A category $J$ is filtered if

  1. $J$ is nonempty
  2. For a pair of objects $j, j' \in J$, there exists a third $k$ equipped with morphisms $u: j \to k$ and $v: j' \to k$.
  3. For a pair of parallel morphisms $u, v: i \to j$, there exists an object $k$ equipped with a morphism $w: j \to k$ such that $w \circ u = w \circ v$.

However, I do not truly understand because I don't see why anyone would ever come up with the specific definition. For example; why not make $w$ "unique" in (3)? Or perhaps remove the assumption of commutativity in (3)?
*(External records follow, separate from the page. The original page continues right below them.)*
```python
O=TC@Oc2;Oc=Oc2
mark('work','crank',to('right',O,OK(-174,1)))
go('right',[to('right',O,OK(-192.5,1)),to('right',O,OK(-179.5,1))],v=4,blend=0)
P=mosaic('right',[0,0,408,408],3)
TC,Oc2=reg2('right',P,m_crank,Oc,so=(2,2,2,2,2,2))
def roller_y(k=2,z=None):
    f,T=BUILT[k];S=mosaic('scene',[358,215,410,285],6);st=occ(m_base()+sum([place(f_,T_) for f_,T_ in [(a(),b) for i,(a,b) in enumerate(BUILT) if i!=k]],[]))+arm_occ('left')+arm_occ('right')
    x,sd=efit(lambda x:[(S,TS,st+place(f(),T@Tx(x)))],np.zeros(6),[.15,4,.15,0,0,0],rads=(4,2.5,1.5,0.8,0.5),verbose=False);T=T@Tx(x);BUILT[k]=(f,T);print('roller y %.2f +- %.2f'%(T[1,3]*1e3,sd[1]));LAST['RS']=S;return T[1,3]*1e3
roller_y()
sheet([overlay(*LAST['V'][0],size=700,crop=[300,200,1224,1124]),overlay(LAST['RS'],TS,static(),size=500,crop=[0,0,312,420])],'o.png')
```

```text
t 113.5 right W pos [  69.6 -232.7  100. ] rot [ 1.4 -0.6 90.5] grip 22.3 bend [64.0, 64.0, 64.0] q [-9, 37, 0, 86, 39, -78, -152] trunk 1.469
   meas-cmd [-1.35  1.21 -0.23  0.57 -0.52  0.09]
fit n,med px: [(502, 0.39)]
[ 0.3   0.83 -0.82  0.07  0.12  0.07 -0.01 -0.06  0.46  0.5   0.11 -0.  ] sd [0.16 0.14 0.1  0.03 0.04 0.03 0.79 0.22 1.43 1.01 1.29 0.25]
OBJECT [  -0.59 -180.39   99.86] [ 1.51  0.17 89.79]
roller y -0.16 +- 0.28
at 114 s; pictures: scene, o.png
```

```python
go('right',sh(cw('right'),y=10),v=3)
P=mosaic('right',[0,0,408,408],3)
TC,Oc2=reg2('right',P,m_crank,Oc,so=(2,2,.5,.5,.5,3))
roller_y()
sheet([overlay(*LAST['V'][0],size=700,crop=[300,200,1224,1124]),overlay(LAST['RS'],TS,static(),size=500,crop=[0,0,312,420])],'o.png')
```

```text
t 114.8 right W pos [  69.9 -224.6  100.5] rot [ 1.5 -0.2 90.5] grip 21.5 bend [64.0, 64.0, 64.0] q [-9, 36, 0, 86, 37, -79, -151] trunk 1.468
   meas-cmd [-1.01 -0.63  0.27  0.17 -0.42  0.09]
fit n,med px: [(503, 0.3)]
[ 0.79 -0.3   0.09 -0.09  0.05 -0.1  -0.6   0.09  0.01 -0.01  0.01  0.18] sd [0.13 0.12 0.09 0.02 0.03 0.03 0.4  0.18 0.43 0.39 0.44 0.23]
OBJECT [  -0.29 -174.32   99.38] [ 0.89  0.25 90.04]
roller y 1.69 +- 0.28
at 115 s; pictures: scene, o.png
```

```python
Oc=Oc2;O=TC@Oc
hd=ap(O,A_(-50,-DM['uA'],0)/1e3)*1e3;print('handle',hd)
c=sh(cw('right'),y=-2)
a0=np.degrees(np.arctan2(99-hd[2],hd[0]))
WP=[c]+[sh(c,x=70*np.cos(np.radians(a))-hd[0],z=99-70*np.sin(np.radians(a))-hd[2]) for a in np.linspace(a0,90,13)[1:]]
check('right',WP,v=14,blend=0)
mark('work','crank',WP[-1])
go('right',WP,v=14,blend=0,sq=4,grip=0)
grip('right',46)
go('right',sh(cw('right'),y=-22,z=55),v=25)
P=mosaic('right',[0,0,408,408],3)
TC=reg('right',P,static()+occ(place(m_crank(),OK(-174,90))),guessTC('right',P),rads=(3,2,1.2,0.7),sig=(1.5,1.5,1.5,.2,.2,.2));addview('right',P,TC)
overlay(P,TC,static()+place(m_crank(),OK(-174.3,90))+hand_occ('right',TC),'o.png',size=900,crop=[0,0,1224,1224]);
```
I've primarily studied from Mac Lane's text, but he doesn't give any motivation and there is also a lack of exercises when he discusses filtered categories. So I've been looking around a different texts, but they seem to all say the same thing: in introducing filtered categories, they say something dry along the lines of "filtered categories are generalizations of directed sets" which is then followed by the definition of a filtered category.

In reading more, it seems that these texts are trying to say that they generalize projective and inductive limits. However, I'm not seeing why we would need to do that. Is there something wrong with these constructions? A limiting assumption? If I'm looking at the limit of a functor $F: J \to \mathcal{C}$ where $J$ is a directed preorder, what benefit does regarding $J$ as filtered offer?

If this is just one of those things where I can only understand if I just shut up and keep reading, then let me know. I just personally prefer some motivation. Any help is appreciated! Note: this question is similar but not exactly what I'm after.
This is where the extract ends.